'Bullet Train' review: Bloated and unfunny action caper goes off the rails
Courtesy of Sony
What feels like the poor man’s Tarantino crossed with the stylistic touches of Guy Ritchie’s worst qualities, David Leitch’s “Bullet Train” is a movie so infatuated with its own twee sense of humor, bloody annihilations, and mindless cameos, seldom does it stop to think if the audience is having fun. Despite leading man Brad Pitt, one of the few movie-stars who can get an original movie with a sizable budget greenlit these days, leaning into the script’s sillier elements and boasting the charm that just won him an Oscar, “Bullet Train” goes nowhere, fast.
Outfitted with a stacked ensemble who probably sucked up a good chunk of the films $90 million budget, leaving scraps for the visual effects departments as evident by the bombastic finale with graphics that resemble pre-2000, “Bullet Train” has the tempo cranked to gonzo and exhaustingly dull levels. Leitch, an original mastermind behind the successful “Deadpool” franchise and, at one point, Pitt’s stunt double, has made a career out of choreographing wild action sequences and helping write the hitman code of ethics (see the “John Wick” universe). His usual flair and attention to detail sizzles out within the first twenty minutes of “Bullet Train” once it becomes apparent, thanks to eye-rolling needle drops, obnoxious title card introductions, and people killing each other for no clear reason, he can’t keep the story on track.
Inspired by the bestselling 2010 novel by Japanese author Kotoro Isaka, this lame action-comedy is set aboard a speedy bullet train headed from Tokyo to Kyoto where, like an Agatha Christie novel, a litany of wacky personalities are brought together by fate with their murderous plotting colliding at once. Cue the jump cuts, flashbacks, stabbings, shootings, and venomous snakes in rapid, spit-fire succession which makes you long for the simplicity of “Smokin’ Aces” (words I never expected to say again in my lifetime).

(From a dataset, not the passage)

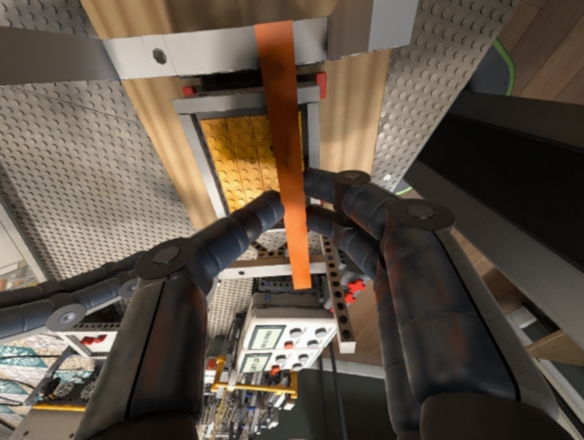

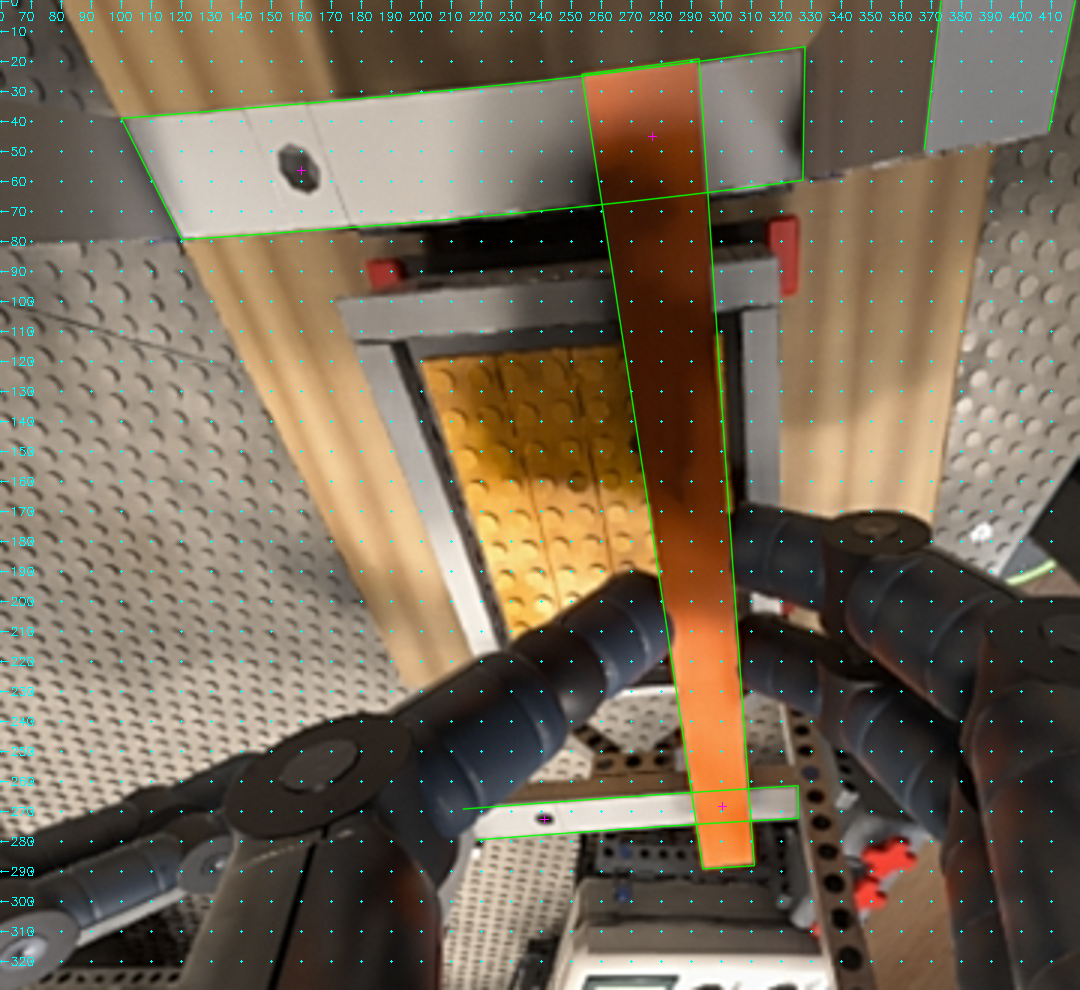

Pitt makes the ride a little less hollow, waltzing on-screen in a bucket hat, nerdy glasses, and an attitude towards resolve rather than punches. He plays a “snatch and grab” for hire nicknamed “Ladybug” sent on the train by his unseen handler (Sandra Bullock sounding board as hell) to retrieve a cash stuffed silver briefcase. It’s an easy job with minimal interaction until it isn’t, and he gets in a bloody tete-a-tete with… Bad Bunny?
Elsewhere on the train sits the other killers: Tangerine (Aaron Taylor-Johnson) and Lemon (Briand Tyree Henry), two cockney accented fellows with an unhealthy (and unfunny) obsession with Thomas the Train, who are transporting the son of an oligarch which they rescued from a gang of thugs and held the money inside the briefcase for ransom purposes. Meanwhile, you’ll spot several bloodthirsty gangsters and one teenager with skin in the game: There’s Joey King’s the Prince, a sociopathic high schooler; a Japanese killer nicknamed “The Father” (Andrew Koji), on a revenge quest after his son was almost murdered, and his elder (screen legend Hiroyuki Sanada).
Even when you think the train has left the station, Leitch and co introduce characters ad nauseum, including Wolf (Benito A Martinez Ocasio), Hornet (Zazie Beetz), and the final boss known as the White Death (Michael Shannon). Each of these performers, none more so than Shannon, are wasted the longer “Bullet Train” slogs on. Occasional spurts of chaotic violence and the boy-ish, cutesy nature of Pitt’s performance are stagnant reminders of the talent corralled here and though it could be enough to convince moviegoers there’s something here, “Bullet Train” overextends and ends up crashing into cinematic oblivion.
BULLET TRAIN opens in theaters Friday, August 5th.